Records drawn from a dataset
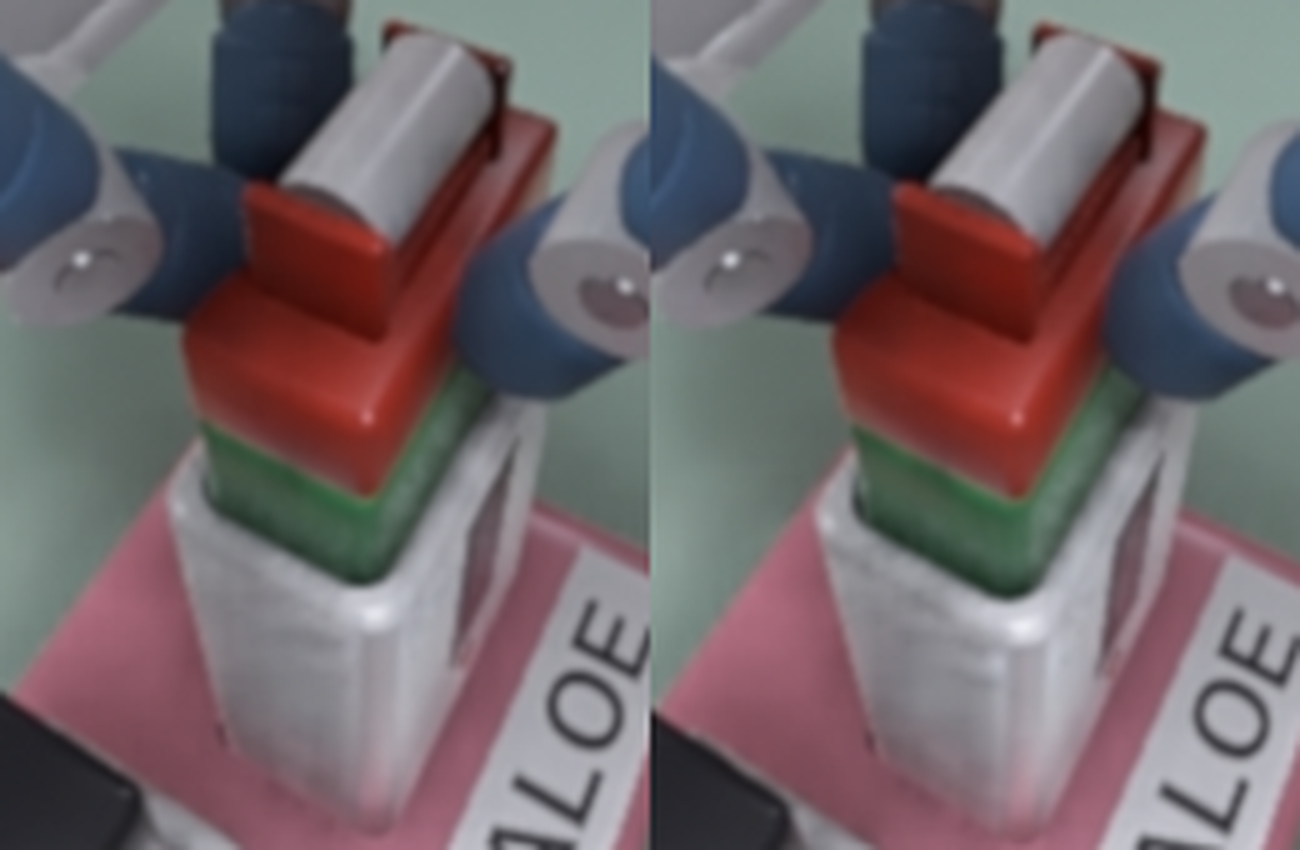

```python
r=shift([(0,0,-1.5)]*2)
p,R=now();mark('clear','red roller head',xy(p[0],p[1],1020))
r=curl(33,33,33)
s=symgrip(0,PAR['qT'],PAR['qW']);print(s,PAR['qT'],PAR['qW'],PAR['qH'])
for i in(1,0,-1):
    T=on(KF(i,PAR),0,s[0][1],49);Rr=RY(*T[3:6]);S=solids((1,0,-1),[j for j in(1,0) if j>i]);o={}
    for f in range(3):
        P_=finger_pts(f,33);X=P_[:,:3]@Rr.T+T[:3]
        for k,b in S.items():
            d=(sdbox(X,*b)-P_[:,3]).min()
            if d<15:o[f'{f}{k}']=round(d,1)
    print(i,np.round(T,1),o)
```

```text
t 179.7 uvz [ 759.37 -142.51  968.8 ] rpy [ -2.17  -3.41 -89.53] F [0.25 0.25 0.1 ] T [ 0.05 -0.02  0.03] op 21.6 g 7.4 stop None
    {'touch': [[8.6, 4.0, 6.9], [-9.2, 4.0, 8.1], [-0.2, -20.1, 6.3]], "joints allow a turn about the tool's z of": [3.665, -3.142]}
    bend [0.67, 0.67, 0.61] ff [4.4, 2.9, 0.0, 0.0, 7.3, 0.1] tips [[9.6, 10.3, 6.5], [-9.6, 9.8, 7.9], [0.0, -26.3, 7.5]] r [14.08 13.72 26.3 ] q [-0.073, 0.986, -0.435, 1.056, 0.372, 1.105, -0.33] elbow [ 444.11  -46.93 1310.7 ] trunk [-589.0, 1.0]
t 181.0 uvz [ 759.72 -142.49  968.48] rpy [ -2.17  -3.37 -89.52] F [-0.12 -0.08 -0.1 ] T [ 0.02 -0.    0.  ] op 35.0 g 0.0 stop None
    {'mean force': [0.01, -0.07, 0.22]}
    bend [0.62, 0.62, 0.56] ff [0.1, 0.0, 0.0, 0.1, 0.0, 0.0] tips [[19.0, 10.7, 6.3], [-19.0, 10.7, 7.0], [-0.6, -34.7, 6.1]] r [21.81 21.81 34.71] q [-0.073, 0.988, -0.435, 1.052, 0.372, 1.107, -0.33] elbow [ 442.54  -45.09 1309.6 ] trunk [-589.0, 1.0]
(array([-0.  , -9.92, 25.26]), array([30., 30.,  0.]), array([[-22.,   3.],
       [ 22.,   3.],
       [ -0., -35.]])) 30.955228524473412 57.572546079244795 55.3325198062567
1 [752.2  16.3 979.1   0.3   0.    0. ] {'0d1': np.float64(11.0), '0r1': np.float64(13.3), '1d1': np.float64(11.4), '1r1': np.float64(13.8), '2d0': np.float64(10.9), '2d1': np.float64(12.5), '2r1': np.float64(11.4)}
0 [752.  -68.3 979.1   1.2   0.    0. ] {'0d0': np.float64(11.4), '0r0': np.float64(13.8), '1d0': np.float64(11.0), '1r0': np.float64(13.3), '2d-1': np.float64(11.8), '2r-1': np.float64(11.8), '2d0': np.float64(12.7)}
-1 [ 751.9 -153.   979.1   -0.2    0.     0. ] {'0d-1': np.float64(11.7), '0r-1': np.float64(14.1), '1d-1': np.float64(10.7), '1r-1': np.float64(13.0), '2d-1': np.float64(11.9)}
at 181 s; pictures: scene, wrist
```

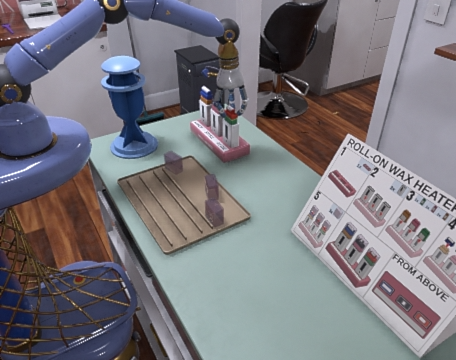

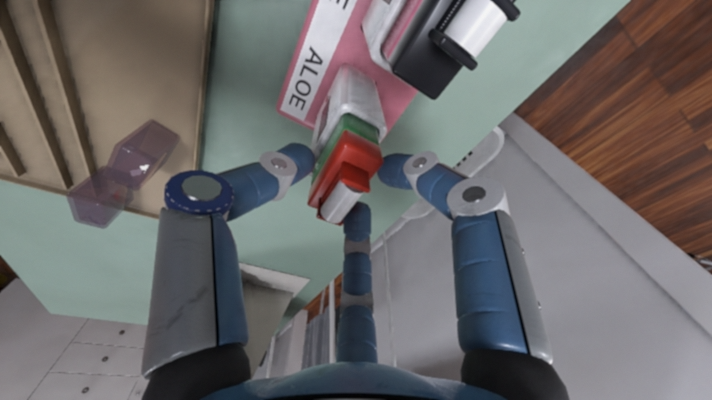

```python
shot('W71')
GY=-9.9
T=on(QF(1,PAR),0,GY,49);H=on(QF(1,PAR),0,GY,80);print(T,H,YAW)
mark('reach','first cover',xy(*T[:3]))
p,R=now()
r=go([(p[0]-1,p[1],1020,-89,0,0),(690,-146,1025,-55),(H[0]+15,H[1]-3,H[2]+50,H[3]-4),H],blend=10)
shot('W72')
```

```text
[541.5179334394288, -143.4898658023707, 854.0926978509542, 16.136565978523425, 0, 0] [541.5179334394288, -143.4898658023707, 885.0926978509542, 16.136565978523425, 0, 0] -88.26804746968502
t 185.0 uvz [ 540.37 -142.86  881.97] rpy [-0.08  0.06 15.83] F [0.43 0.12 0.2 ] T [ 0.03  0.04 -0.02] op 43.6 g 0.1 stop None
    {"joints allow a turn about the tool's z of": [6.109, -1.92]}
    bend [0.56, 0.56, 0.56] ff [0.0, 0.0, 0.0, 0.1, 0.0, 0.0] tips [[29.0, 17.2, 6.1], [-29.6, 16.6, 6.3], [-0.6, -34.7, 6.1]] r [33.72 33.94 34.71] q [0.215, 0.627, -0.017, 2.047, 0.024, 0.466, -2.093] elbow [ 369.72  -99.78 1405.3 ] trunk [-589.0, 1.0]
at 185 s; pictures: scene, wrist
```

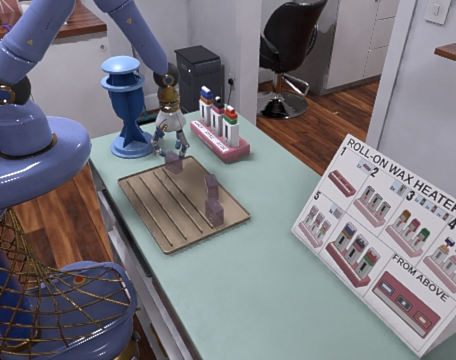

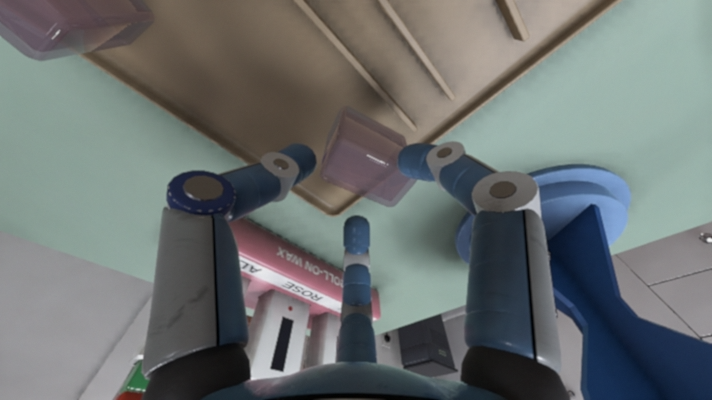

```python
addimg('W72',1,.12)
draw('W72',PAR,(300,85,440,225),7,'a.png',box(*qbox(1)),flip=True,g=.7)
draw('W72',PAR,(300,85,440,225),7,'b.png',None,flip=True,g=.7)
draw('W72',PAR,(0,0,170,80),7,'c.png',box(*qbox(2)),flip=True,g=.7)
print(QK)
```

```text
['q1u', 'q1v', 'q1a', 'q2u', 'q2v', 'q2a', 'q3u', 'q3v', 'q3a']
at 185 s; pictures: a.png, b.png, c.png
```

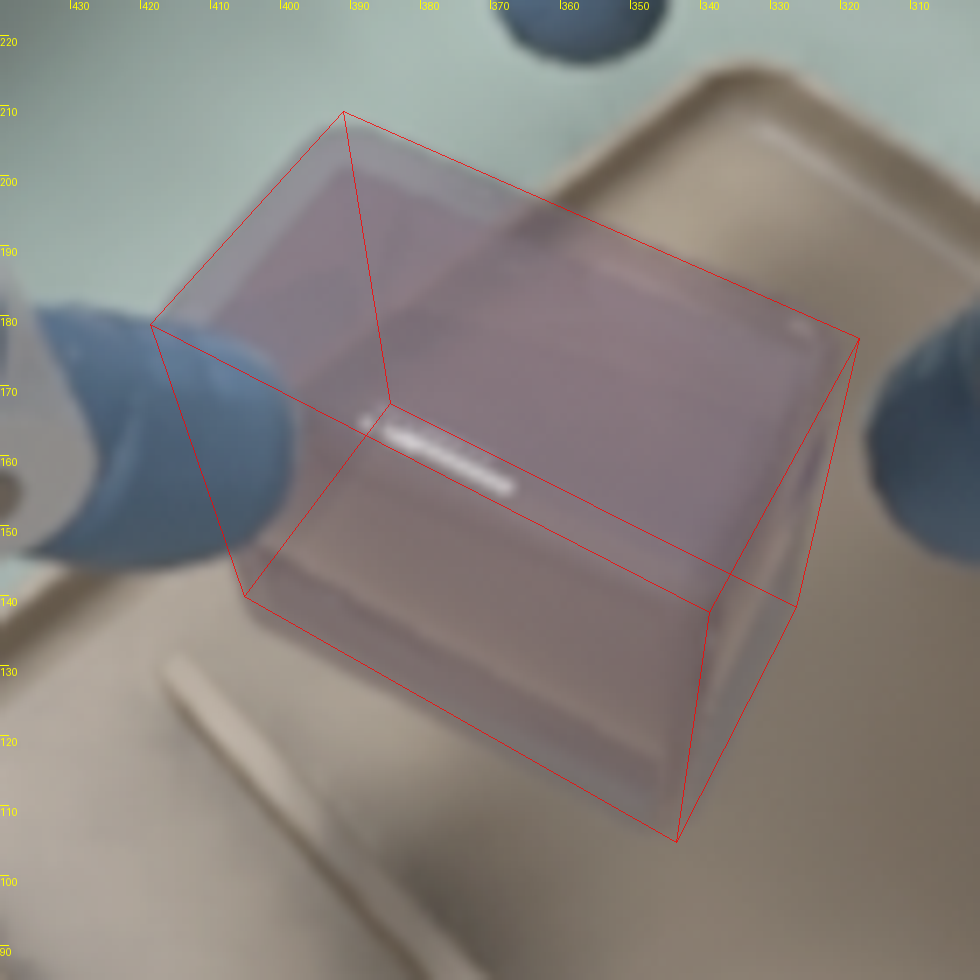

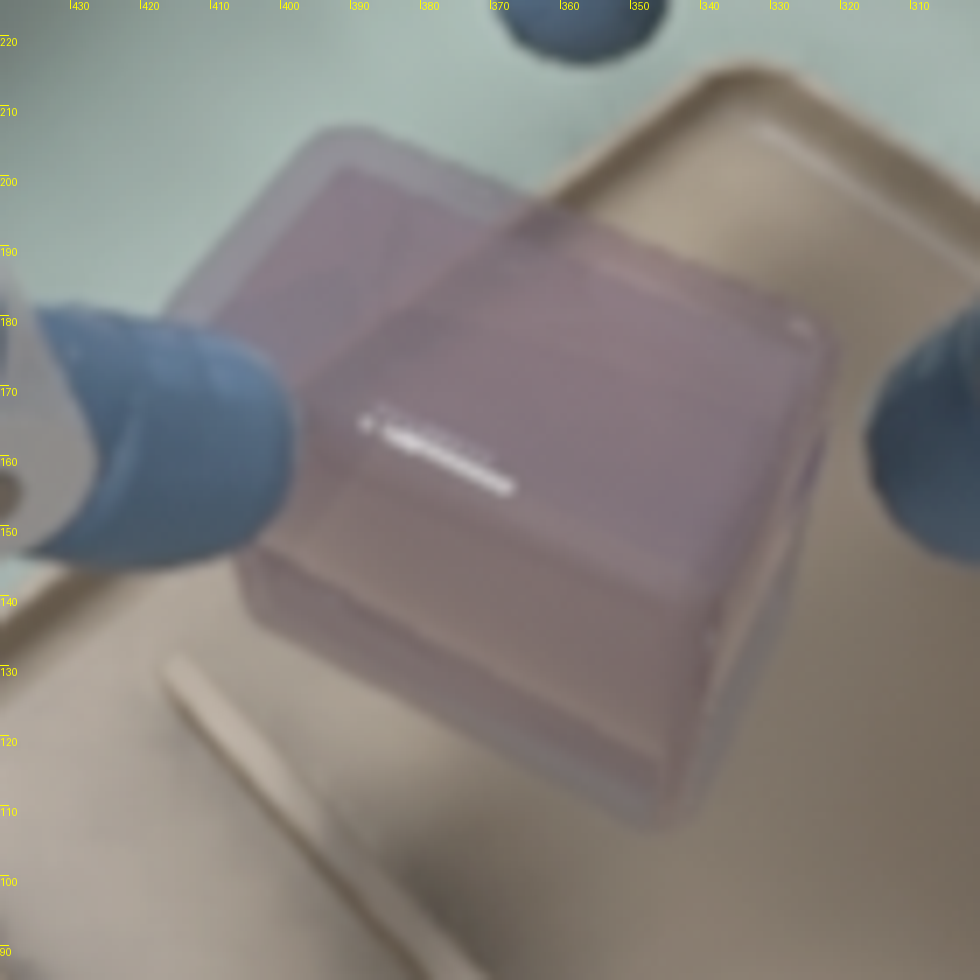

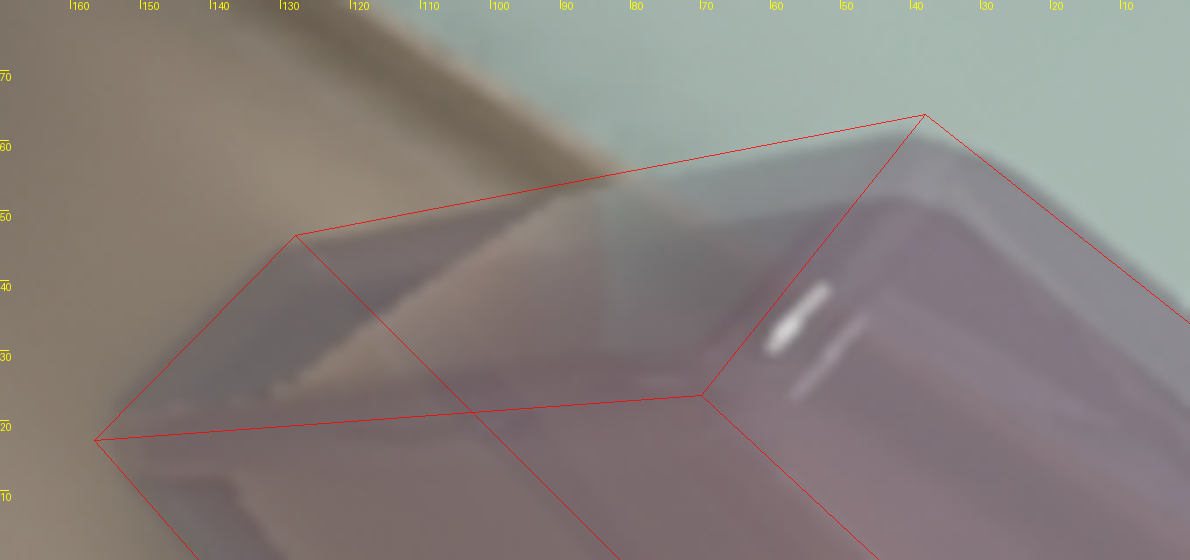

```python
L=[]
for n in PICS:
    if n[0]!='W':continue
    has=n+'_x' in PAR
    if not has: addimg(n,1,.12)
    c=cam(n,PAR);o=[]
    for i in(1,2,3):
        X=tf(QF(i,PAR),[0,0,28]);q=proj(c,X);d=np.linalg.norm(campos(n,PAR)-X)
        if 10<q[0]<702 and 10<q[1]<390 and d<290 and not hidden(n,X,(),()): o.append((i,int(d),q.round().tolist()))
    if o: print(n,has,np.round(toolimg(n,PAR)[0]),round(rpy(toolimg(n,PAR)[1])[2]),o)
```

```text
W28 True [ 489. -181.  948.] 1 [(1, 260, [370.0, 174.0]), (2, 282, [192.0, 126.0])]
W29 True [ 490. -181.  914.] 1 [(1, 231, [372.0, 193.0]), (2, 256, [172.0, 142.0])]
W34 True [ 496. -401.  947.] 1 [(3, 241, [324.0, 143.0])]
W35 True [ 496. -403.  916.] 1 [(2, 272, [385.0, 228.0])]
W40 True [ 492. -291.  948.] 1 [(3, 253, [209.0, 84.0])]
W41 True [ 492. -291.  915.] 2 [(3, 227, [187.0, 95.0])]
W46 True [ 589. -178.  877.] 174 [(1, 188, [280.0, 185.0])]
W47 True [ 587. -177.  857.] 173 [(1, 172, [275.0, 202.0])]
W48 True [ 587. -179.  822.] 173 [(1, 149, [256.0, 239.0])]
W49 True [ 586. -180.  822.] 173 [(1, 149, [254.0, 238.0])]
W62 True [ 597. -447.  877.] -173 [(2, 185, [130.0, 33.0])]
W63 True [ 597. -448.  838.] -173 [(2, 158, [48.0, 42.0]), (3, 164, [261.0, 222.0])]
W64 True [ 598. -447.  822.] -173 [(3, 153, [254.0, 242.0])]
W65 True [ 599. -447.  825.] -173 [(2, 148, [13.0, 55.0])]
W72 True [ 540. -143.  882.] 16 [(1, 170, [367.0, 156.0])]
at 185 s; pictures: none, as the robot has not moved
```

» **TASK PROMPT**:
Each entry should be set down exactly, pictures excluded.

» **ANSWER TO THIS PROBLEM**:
```python
r=shift([(0,0,-1.5)]*2)
p,R=now();mark('clear','red roller head',xy(p[0],p[1],1020))
r=curl(33,33,33)
s=symgrip(0,PAR['qT'],PAR['qW']);print(s,PAR['qT'],PAR['qW'],PAR['qH'])
for i in(1,0,-1):
    T=on(KF(i,PAR),0,s[0][1],49);Rr=RY(*T[3:6]);S=solids((1,0,-1),[j for j in(1,0) if j>i]);o={}
    for f in range(3):
        P_=finger_pts(f,33);X=P_[:,:3]@Rr.T+T[:3]
        for k,b in S.items():
            d=(sdbox(X,*b)-P_[:,3]).min()
            if d<15:o[f'{f}{k}']=round(d,1)
    print(i,np.round(T,1),o)
```

```text
t 179.7 uvz [ 759.37 -142.51  968.8 ] rpy [ -2.17  -3.41 -89.53] F [0.25 0.25 0.1 ] T [ 0.05 -0.02  0.03] op 21.6 g 7.4 stop None
    {'touch': [[8.6, 4.0, 6.9], [-9.2, 4.0, 8.1], [-0.2, -20.1, 6.3]], "joints allow a turn about the tool's z of": [3.665, -3.142]}
    bend [0.67, 0.67, 0.61] ff [4.4, 2.9, 0.0, 0.0, 7.3, 0.1] tips [[9.6, 10.3, 6.5], [-9.6, 9.8, 7.9], [0.0, -26.3, 7.5]] r [14.08 13.72 26.3 ] q [-0.073, 0.986, -0.435, 1.056, 0.372, 1.105, -0.33] elbow [ 444.11  -46.93 1310.7 ] trunk [-589.0, 1.0]
t 181.0 uvz [ 759.72 -142.49  968.48] rpy [ -2.17  -3.37 -89.52] F [-0.12 -0.08 -0.1 ] T [ 0.02 -0.    0.  ] op 35.0 g 0.0 stop None
    {'mean force': [0.01, -0.07, 0.22]}
    bend [0.62, 0.62, 0.56] ff [0.1, 0.0, 0.0, 0.1, 0.0, 0.0] tips [[19.0, 10.7, 6.3], [-19.0, 10.7, 7.0], [-0.6, -34.7, 6.1]] r [21.81 21.81 34.71] q [-0.073, 0.988, -0.435, 1.052, 0.372, 1.107, -0.33] elbow [ 442.54  -45.09 1309.6 ] trunk [-589.0, 1.0]
(array([-0.  , -9.92, 25.26]), array([30., 30.,  0.]), array([[-22.,   3.],
       [ 22.,   3.],
       [ -0., -35.]])) 30.955228524473412 57.572546079244795 55.3325198062567
1 [752.2  16.3 979.1   0.3   0.    0. ] {'0d1': np.float64(11.0), '0r1': np.float64(13.3), '1d1': np.float64(11.4), '1r1': np.float64(13.8), '2d0': np.float64(10.9), '2d1': np.float64(12.5), '2r1': np.float64(11.4)}
0 [752.  -68.3 979.1   1.2   0.    0. ] {'0d0': np.float64(11.4), '0r0': np.float64(13.8), '1d0': np.float64(11.0), '1r0': np.float64(13.3), '2d-1': np.float64(11.8), '2r-1': np.float64(11.8), '2d0': np.float64(12.7)}
-1 [ 751.9 -153.   979.1   -0.2    0.     0. ] {'0d-1': np.float64(11.7), '0r-1': np.float64(14.1), '1d-1': np.float64(10.7), '1r-1': np.float64(13.0), '2d-1': np.float64(11.9)}
at 181 s; pictures: scene, wrist
```



```python
shot('W71')
GY=-9.9
T=on(QF(1,PAR),0,GY,49);H=on(QF(1,PAR),0,GY,80);print(T,H,YAW)
mark('reach','first cover',xy(*T[:3]))
p,R=now()
r=go([(p[0]-1,p[1],1020,-89,0,0),(690,-146,1025,-55),(H[0]+15,H[1]-3,H[2]+50,H[3]-4),H],blend=10)
shot('W72')
```

```text
[541.5179334394288, -143.4898658023707, 854.0926978509542, 16.136565978523425, 0, 0] [541.5179334394288, -143.4898658023707, 885.0926978509542, 16.136565978523425, 0, 0] -88.26804746968502
t 185.0 uvz [ 540.37 -142.86  881.97] rpy [-0.08  0.06 15.83] F [0.43 0.12 0.2 ] T [ 0.03  0.04 -0.02] op 43.6 g 0.1 stop None
    {"joints allow a turn about the tool's z of": [6.109, -1.92]}
    bend [0.56, 0.56, 0.56] ff [0.0, 0.0, 0.0, 0.1, 0.0, 0.0] tips [[29.0, 17.2, 6.1], [-29.6, 16.6, 6.3], [-0.6, -34.7, 6.1]] r [33.72 33.94 34.71] q [0.215, 0.627, -0.017, 2.047, 0.024, 0.466, -2.093] elbow [ 369.72  -99.78 1405.3 ] trunk [-589.0, 1.0]
at 185 s; pictures: scene, wrist
```



```python
addimg('W72',1,.12)
draw('W72',PAR,(300,85,440,225),7,'a.png',box(*qbox(1)),flip=True,g=.7)
draw('W72',PAR,(300,85,440,225),7,'b.png',None,flip=True,g=.7)
draw('W72',PAR,(0,0,170,80),7,'c.png',box(*qbox(2)),flip=True,g=.7)
print(QK)
```

```text
['q1u', 'q1v', 'q1a', 'q2u', 'q2v', 'q2a', 'q3u', 'q3v', 'q3a']
at 185 s; pictures: a.png, b.png, c.png
```




```python
L=[]
for n in PICS:
    if n[0]!='W':continue
    has=n+'_x' in PAR
    if not has: addimg(n,1,.12)
    c=cam(n,PAR);o=[]
    for i in(1,2,3):
        X=tf(QF(i,PAR),[0,0,28]);q=proj(c,X);d=np.linalg.norm(campos(n,PAR)-X)
        if 10<q[0]<702 and 10<q[1]<390 and d<290 and not hidden(n,X,(),()): o.append((i,int(d),q.round().tolist()))
    if o: print(n,has,np.round(toolimg(n,PAR)[0]),round(rpy(toolimg(n,PAR)[1])[2]),o)
```

```text
W28 True [ 489. -181.  948.] 1 [(1, 260, [370.0, 174.0]), (2, 282, [192.0, 126.0])]
W29 True [ 490. -181.  914.] 1 [(1, 231, [372.0, 193.0]), (2, 256, [172.0, 142.0])]
W34 True [ 496. -401.  947.] 1 [(3, 241, [324.0, 143.0])]
W35 True [ 496. -403.  916.] 1 [(2, 272, [385.0, 228.0])]
W40 True [ 492. -291.  948.] 1 [(3, 253, [209.0, 84.0])]
W41 True [ 492. -291.  915.] 2 [(3, 227, [187.0, 95.0])]
W46 True [ 589. -178.  877.] 174 [(1, 188, [280.0, 185.0])]
W47 True [ 587. -177.  857.] 173 [(1, 172, [275.0, 202.0])]
W48 True [ 587. -179.  822.] 173 [(1, 149, [256.0, 239.0])]
W49 True [ 586. -180.  822.] 173 [(1, 149, [254.0, 238.0])]
W62 True [ 597. -447.  877.] -173 [(2, 185, [130.0, 33.0])]
W63 True [ 597. -448.  838.] -173 [(2, 158, [48.0, 42.0]), (3, 164, [261.0, 222.0])]
W64 True [ 598. -447.  822.] -173 [(3, 153, [254.0, 242.0])]
W65 True [ 599. -447.  825.] -173 [(2, 148, [13.0, 55.0])]
W72 True [ 540. -143.  882.] 16 [(1, 170, [367.0, 156.0])]
at 185 s; pictures: none, as the robot has not moved
```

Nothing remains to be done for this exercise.